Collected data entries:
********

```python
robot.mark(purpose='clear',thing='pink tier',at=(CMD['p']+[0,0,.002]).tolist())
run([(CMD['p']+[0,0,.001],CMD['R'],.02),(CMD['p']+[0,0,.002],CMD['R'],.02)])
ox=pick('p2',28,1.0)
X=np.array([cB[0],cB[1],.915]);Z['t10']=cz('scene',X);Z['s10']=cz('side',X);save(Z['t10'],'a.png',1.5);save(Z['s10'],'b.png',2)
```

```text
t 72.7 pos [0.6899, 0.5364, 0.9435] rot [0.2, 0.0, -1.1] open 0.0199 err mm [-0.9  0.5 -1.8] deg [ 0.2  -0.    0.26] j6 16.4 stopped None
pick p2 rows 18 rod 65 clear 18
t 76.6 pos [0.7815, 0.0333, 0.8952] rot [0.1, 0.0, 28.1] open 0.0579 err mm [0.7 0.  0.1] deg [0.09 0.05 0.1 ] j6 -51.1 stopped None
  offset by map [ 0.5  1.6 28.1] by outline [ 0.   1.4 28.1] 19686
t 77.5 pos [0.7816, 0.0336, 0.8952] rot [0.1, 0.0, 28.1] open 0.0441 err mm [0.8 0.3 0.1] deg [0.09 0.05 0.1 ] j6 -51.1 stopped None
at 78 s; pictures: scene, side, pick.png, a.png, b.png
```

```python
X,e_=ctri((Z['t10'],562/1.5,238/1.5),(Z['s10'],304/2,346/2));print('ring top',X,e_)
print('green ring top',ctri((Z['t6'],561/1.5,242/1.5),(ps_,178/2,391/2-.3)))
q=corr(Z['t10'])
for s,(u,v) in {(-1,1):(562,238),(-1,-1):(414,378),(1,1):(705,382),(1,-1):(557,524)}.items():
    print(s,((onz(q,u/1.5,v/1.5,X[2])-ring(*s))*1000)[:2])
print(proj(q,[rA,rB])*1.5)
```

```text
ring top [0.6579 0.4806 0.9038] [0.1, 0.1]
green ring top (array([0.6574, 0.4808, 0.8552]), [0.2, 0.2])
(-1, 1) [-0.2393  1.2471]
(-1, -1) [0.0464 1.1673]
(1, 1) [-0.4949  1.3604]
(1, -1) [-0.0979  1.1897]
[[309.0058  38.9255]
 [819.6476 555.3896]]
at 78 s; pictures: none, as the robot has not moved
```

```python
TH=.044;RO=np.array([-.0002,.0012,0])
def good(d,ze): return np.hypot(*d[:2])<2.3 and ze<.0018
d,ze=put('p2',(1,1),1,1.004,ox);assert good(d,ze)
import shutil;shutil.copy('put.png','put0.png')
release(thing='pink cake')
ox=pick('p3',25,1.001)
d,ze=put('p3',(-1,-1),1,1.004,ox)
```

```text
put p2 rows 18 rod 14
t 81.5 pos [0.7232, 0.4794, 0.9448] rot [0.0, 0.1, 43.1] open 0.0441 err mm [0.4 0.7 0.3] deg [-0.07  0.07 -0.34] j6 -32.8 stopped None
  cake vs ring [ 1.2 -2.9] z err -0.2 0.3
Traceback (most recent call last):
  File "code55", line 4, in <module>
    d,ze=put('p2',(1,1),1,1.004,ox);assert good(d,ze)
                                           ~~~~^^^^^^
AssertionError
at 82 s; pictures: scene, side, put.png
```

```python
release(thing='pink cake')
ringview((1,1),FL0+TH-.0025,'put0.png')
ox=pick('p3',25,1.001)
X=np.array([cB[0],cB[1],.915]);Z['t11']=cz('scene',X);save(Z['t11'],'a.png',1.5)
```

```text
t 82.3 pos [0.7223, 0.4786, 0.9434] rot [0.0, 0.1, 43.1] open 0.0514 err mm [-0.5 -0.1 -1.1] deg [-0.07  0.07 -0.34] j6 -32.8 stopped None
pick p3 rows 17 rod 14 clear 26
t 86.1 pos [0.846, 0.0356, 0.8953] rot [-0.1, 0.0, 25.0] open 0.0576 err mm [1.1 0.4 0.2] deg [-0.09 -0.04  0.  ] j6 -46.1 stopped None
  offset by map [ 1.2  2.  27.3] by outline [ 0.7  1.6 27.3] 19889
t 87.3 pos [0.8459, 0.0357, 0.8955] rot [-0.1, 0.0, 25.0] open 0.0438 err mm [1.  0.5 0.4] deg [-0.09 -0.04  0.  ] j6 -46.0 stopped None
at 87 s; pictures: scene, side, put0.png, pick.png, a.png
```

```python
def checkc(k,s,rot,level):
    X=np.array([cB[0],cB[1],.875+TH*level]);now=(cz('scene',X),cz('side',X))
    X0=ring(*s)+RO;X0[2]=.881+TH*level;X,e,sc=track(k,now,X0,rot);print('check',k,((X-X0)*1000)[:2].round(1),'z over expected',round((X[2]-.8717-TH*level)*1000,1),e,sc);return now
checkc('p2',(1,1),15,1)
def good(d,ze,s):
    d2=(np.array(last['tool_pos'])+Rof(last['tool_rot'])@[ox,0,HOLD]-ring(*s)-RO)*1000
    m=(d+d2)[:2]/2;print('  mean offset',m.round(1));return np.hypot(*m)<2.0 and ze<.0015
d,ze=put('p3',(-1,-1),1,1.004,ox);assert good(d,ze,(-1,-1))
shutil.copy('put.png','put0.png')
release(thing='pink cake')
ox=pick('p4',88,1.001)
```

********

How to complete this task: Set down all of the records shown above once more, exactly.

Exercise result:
```python
robot.mark(purpose='clear',thing='pink tier',at=(CMD['p']+[0,0,.002]).tolist())
run([(CMD['p']+[0,0,.001],CMD['R'],.02),(CMD['p']+[0,0,.002],CMD['R'],.02)])
ox=pick('p2',28,1.0)
X=np.array([cB[0],cB[1],.915]);Z['t10']=cz('scene',X);Z['s10']=cz('side',X);save(Z['t10'],'a.png',1.5);save(Z['s10'],'b.png',2)
```

```text
t 72.7 pos [0.6899, 0.5364, 0.9435] rot [0.2, 0.0, -1.1] open 0.0199 err mm [-0.9  0.5 -1.8] deg [ 0.2  -0.    0.26] j6 16.4 stopped None
pick p2 rows 18 rod 65 clear 18
t 76.6 pos [0.7815, 0.0333, 0.8952] rot [0.1, 0.0, 28.1] open 0.0579 err mm [0.7 0.  0.1] deg [0.09 0.05 0.1 ] j6 -51.1 stopped None
  offset by map [ 0.5  1.6 28.1] by outline [ 0.   1.4 28.1] 19686
t 77.5 pos [0.7816, 0.0336, 0.8952] rot [0.1, 0.0, 28.1] open 0.0441 err mm [0.8 0.3 0.1] deg [0.09 0.05 0.1 ] j6 -51.1 stopped None
at 78 s; pictures: scene, side, pick.png, a.png, b.png
```

```python
X,e_=ctri((Z['t10'],562/1.5,238/1.5),(Z['s10'],304/2,346/2));print('ring top',X,e_)
print('green ring top',ctri((Z['t6'],561/1.5,242/1.5),(ps_,178/2,391/2-.3)))
q=corr(Z['t10'])
for s,(u,v) in {(-1,1):(562,238),(-1,-1):(414,378),(1,1):(705,382),(1,-1):(557,524)}.items():
    print(s,((onz(q,u/1.5,v/1.5,X[2])-ring(*s))*1000)[:2])
print(proj(q,[rA,rB])*1.5)
```

```text
ring top [0.6579 0.4806 0.9038] [0.1, 0.1]
green ring top (array([0.6574, 0.4808, 0.8552]), [0.2, 0.2])
(-1, 1) [-0.2393  1.2471]
(-1, -1) [0.0464 1.1673]
(1, 1) [-0.4949  1.3604]
(1, -1) [-0.0979  1.1897]
[[309.0058  38.9255]
 [819.6476 555.3896]]
at 78 s; pictures: none, as the robot has not moved
```

```python
TH=.044;RO=np.array([-.0002,.0012,0])
def good(d,ze): return np.hypot(*d[:2])<2.3 and ze<.0018
d,ze=put('p2',(1,1),1,1.004,ox);assert good(d,ze)
import shutil;shutil.copy('put.png','put0.png')
release(thing='pink cake')
ox=pick('p3',25,1.001)
d,ze=put('p3',(-1,-1),1,1.004,ox)
```

```text
put p2 rows 18 rod 14
t 81.5 pos [0.7232, 0.4794, 0.9448] rot [0.0, 0.1, 43.1] open 0.0441 err mm [0.4 0.7 0.3] deg [-0.07  0.07 -0.34] j6 -32.8 stopped None
  cake vs ring [ 1.2 -2.9] z err -0.2 0.3
Traceback (most recent call last):
  File "code55", line 4, in <module>
    d,ze=put('p2',(1,1),1,1.004,ox);assert good(d,ze)
                                           ~~~~^^^^^^
AssertionError
at 82 s; pictures: scene, side, put.png
```

```python
release(thing='pink cake')
ringview((1,1),FL0+TH-.0025,'put0.png')
ox=pick('p3',25,1.001)
X=np.array([cB[0],cB[1],.915]);Z['t11']=cz('scene',X);save(Z['t11'],'a.png',1.5)
```

```text
t 82.3 pos [0.7223, 0.4786, 0.9434] rot [0.0, 0.1, 43.1] open 0.0514 err mm [-0.5 -0.1 -1.1] deg [-0.07  0.07 -0.34] j6 -32.8 stopped None
pick p3 rows 17 rod 14 clear 26
t 86.1 pos [0.846, 0.0356, 0.8953] rot [-0.1, 0.0, 25.0] open 0.0576 err mm [1.1 0.4 0.2] deg [-0.09 -0.04  0.  ] j6 -46.1 stopped None
  offset by map [ 1.2  2.  27.3] by outline [ 0.7  1.6 27.3] 19889
t 87.3 pos [0.8459, 0.0357, 0.8955] rot [-0.1, 0.0, 25.0] open 0.0438 err mm [1.  0.5 0.4] deg [-0.09 -0.04  0.  ] j6 -46.0 stopped None
at 87 s; pictures: scene, side, put0.png, pick.png, a.png
```

```python
def checkc(k,s,rot,level):
    X=np.array([cB[0],cB[1],.875+TH*level]);now=(cz('scene',X),cz('side',X))
    X0=ring(*s)+RO;X0[2]=.881+TH*level;X,e,sc=track(k,now,X0,rot);print('check',k,((X-X0)*1000)[:2].round(1),'z over expected',round((X[2]-.8717-TH*level)*1000,1),e,sc);return now
checkc('p2',(1,1),15,1)
def good(d,ze,s):
    d2=(np.array(last['tool_pos'])+Rof(last['tool_rot'])@[ox,0,HOLD]-ring(*s)-RO)*1000
    m=(d+d2)[:2]/2;print('  mean offset',m.round(1));return np.hypot(*m)<2.0 and ze<.0015
d,ze=put('p3',(-1,-1),1,1.004,ox);assert good(d,ze,(-1,-1))
shutil.copy('put.png','put0.png')
release(thing='pink cake')
ox=pick('p4',88,1.001)
```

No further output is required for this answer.